Supreme Court of Mississippi, Division B
Oct 14, 1935
163 So. 454 (Miss. 1935)

Opinion

No. 31812.

October 14, 1935.

1. TRIAL.

In determining whether directed verdict should be granted, evidence must be taken most strongly in favor of party against whom it is asked, and every material fact which there is substantial evidence to establish, either directly or by reasonable inference, should be treated as proved in his favor.

2. INSURANCE.

Insured held not entitled to recover, on ground of disability, disability premiums voluntarily paid on life policy which provided that upon proof of total and permanent disability payment of disability premiums should cease.

3. ACTION.

Where insured joined two insurance companies in action on two life policies, there was misjoinder of defendants in absence of allegation or proof that same insurance company operated under different names when policies were issued, and that one company issued both policies.

4. INSURANCE.

In action on disability clause of life policy in which insured alleged disability arising out of diabetes mellitus, admission of testimony that insured also had, as outgrowth of such diabetes, neuritis, arthritis, nephritis, and arteriosclerosis, held not error.

5. EVIDENCE.

In action by insured who suffered from diabetes mellitus to recover disability benefits under disability clause of life policy which defined disability as physical condition preventing insured from directing any gainful trade or profession, refusal to permit insurer to show on cross-examination of physician testifying for insured that insured could carry on his profession, notwithstanding his diabetes, held not error.

6. EVIDENCE.

In action to recover disability benefits under life policy, refusal to permit lay witnesses to testify concerning insured's manner and method of doing business, general appearance, and activities shortly before and after date, when insurer discontinued disability benefits, held abuse of discretion.

7. INSURANCE.

Insurer's acknowledgment that insured was totally and permanently disabled for certain period did not preclude insurer from all evidence having bearing on insured's condition thereafter.

APPEAL from circuit court of Tippah county.

HON. T.H. McELROY, Judge.

Action by Willie Lee Gunn against the Columbian Mutual Life Insurance Company. From a judgment for the plaintiff, the defendant appeals. Reversed and remanded.

J. Morgan Stevens and J.M. Stevens, Jr., both of Jackson, Fred B. Smith, of Ripley, and Scott Fitzhugh, of Memphis, Tennessee, for appellant.

The court erred in granting a peremptory instruction to find for the plaintiff.

If there be any substantial reasonable testimony and conceding that testimony to be true, which sustains the case of a party litigant, a peremptory instruction should not be granted against that party.

Fore v. Union Central R.R. Co., 160 So. 903; Justice v. State, 170 Miss. 96, 154 So. 265; Jefferson Standard Life Ins. Co. v. Jeffcoats, 164 Miss. 659, 143 So. 842.

Everything must be considered as proved which the evidence established, either directly or by reasonable inference, against the party who requests a peremptory instruction.

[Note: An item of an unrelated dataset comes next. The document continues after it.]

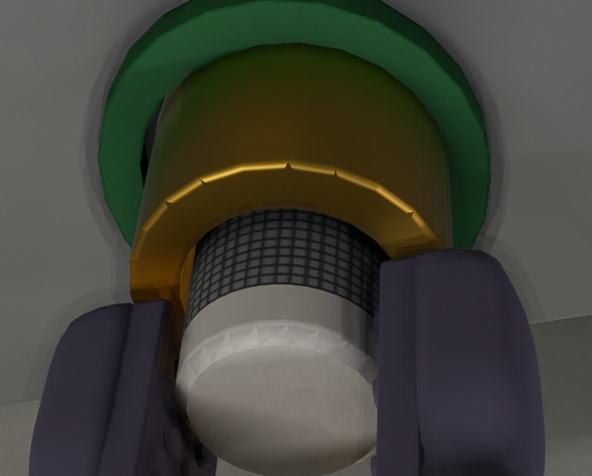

Dean v. Brannon, 139 Miss. 312, 104 So. 173, 175; Keith v. Y. M.V.R.R. Co., 168 Miss. 519, 151 So. 916; Lee County Gin Co. v. Middlebrooks, 161 Miss. 422, 137 So. 108; Lowe v. M. O.R.R. Co., 149 Miss. 889, 116 So. 601; G. S.I.R.R. Co. v. Prine, 118 Miss. 90, 79 So. 62.

Counsel for appellee relied upon the case of Metropolitan Life Ins. Co. v. Cato, 113 Miss. 283, 74 So. 114, as authority for the peremptory instruction in the case at bar. We recognize that the Cato case is one of the first and one of the leading cases favorable to the assured in cases of this nature, but the opinion in the Cato case does not at all justify the granting of a peremptory instruction in the case at bar.

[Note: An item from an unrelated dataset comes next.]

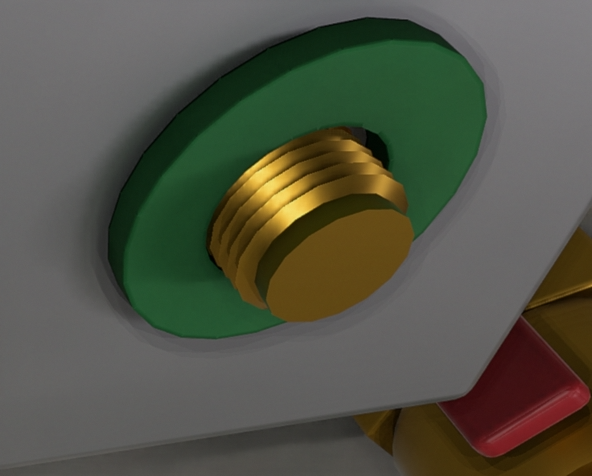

New York Life Ins. Co. v. Bain, 152 So. 845; New York Life Ins. Co. v. Best, 128 So. 565, 157 Miss. 511; Metropolitan Life Ins. Co. v. Lambert, 157 Miss. 759, 128 So. 750; Equitable Life Assurance Co. v. Serio, 155 Miss. 515, 128 So. 485; Provident Life Acc. Ins. Co. v. Anding, 144 Miss. 277, 109 So. 670; Lamar Life Ins. Co. v. Catlett, 139 So. 455; Mutual Benefit Health Acc. Assn. v. Mathis, 142 So. 494; 18 C.J., p. 1044; Kelly v. Supreme Court, I.O.F., 195 Ill. App. 501; Fogleson v. Modern Brotherhood of America, 129 Mo. App. 548.

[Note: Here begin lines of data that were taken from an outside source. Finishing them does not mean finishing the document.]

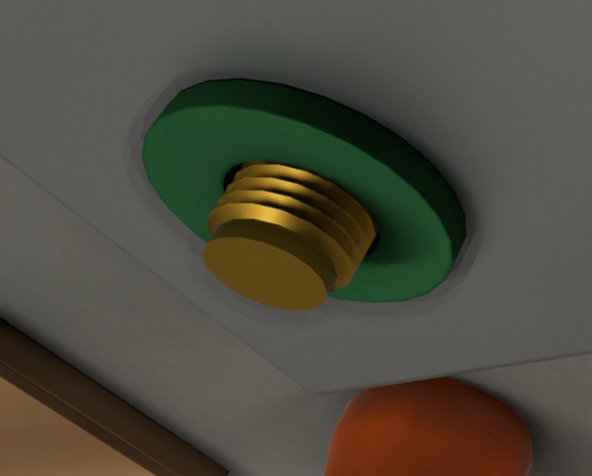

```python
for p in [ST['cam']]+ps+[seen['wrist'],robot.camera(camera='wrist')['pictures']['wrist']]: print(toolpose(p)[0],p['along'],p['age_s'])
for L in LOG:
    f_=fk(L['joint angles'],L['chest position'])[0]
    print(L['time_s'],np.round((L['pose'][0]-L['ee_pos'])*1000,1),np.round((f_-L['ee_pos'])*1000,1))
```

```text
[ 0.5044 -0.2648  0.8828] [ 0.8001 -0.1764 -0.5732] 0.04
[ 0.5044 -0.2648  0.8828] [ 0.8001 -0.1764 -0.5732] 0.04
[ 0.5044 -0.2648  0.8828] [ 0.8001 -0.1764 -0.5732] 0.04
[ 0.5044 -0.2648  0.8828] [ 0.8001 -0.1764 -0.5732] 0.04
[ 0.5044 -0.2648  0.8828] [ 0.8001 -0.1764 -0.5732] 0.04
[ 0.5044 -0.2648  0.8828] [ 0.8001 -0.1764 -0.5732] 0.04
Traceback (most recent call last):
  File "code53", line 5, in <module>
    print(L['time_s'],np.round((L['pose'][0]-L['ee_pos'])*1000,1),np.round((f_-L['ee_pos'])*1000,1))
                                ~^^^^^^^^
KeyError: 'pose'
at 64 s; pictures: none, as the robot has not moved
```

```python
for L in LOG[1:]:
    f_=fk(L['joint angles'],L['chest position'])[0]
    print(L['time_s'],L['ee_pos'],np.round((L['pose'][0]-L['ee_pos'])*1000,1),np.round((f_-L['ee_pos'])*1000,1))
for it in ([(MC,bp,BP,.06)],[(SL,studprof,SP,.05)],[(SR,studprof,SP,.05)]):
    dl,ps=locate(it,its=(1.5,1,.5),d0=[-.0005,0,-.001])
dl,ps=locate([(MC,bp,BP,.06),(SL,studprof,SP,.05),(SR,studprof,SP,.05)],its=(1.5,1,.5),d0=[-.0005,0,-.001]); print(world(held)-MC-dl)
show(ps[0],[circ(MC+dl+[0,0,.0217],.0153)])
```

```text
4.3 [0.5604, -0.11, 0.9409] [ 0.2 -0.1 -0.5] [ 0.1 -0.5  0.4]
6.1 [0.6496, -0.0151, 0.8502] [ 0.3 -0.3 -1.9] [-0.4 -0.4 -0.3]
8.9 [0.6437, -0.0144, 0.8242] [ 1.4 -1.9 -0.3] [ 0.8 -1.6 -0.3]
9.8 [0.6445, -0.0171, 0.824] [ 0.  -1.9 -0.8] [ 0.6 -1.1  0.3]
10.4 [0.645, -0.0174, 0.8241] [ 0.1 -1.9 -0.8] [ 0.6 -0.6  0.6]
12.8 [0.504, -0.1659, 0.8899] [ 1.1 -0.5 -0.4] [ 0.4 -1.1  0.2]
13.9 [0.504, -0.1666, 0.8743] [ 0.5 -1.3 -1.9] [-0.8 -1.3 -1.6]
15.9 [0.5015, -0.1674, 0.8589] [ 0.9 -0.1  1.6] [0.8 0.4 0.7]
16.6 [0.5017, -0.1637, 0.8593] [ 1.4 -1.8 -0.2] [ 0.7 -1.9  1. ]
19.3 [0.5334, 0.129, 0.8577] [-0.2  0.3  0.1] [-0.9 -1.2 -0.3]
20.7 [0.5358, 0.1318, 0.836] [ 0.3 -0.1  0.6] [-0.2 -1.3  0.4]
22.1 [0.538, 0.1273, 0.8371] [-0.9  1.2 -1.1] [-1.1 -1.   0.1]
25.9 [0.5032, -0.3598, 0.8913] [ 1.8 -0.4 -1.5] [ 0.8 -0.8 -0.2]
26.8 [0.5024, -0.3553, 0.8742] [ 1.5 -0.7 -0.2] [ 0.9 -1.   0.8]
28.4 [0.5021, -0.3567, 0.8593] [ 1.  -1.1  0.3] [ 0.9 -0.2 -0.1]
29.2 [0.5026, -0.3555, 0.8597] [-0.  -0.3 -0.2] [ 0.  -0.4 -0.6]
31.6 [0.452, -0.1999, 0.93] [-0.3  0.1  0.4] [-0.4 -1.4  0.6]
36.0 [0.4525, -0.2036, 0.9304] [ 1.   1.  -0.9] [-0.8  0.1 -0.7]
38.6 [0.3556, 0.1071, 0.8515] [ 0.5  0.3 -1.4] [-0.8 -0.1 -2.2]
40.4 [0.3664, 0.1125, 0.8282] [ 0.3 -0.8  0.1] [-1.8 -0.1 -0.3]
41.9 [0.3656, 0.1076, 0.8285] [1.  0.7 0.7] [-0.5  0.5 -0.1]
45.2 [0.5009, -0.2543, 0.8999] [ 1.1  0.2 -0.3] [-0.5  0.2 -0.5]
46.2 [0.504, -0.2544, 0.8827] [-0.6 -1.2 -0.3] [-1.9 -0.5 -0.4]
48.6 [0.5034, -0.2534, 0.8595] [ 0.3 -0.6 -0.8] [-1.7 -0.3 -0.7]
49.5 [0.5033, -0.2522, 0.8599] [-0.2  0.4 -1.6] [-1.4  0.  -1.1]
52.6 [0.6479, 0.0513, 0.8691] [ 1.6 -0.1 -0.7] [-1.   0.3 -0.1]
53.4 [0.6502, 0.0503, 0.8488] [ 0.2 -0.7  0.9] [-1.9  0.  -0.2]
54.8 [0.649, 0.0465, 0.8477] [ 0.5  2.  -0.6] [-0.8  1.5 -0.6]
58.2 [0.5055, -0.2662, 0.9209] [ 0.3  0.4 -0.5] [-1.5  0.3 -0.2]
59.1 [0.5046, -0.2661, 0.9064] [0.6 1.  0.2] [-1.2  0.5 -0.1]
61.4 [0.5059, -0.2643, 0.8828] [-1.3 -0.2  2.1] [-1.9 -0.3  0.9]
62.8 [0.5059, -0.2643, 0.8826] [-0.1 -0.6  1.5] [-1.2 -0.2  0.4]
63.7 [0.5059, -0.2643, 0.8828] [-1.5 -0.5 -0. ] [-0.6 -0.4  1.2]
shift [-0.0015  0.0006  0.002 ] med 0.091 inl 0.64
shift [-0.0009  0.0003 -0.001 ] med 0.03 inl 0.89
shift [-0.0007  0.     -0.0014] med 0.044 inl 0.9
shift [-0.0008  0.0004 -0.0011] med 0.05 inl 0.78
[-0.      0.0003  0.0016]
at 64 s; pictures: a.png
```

The question of whether insured was permanently disabled is usually for the jury.

8 Cooley's Briefs on Insurance (2 Ed.), p. 5609; 7 Cyc. of Insurance Law by Couch, par. 1689.

The judgment must be reversed on account of recovery of premiums.

Our Supreme Court has twice held that there can be no recovery of premiums paid under protest or premiums voluntarily paid the insurer pending a dispute as to whether the insured is entitled to a waiver of premiums.

Aetna Life Ins. Co. v. Cap Thomas, 166 Miss. 53, 144 So. 50; Featherstone v. Stonewall Life Ins. Co., 165 Miss. 164, 147 So. 305.

By assignment No. 1 complaint is made at the action of the trial court in overruling the special demurrer of the defendant to the declaration. This complaint is based upon the fact that the declaration in one count against the Columbian Mutual Life Ins. Company relies upon two separate and distinct contracts or policies of insurance, made exhibits, one policy being issued by the Columbian Mutual Life Assurance Society, a fraternal benefit society, incorporated under the laws of Mississippi and issued November 13, 1925, and containing separate, distinct and different provisions from those incorporated in the other policy contract sued for which was issued by the Columbian Mutual Life Insurance Company, a mutual insurance company, on May 17, 1928.

After the special demurrer was overruled the notice was given under the plea of the general issue of a misjoinder and the plaintiff without amending his declaration moved to strike the notice from the files. To our surprise the court sustained this motion and struck the notice from the files and this without any amendment to the declaration, or explanation as to why the plaintiff had a right to recover on both contracts as against the Columbian Mutual Life Insurance Company.

Questions calling for evidence tending to show improbability of or throw doubt on statements made in the examination in chief are proper on cross-examination, especially where such statements were in the nature of expert opinions.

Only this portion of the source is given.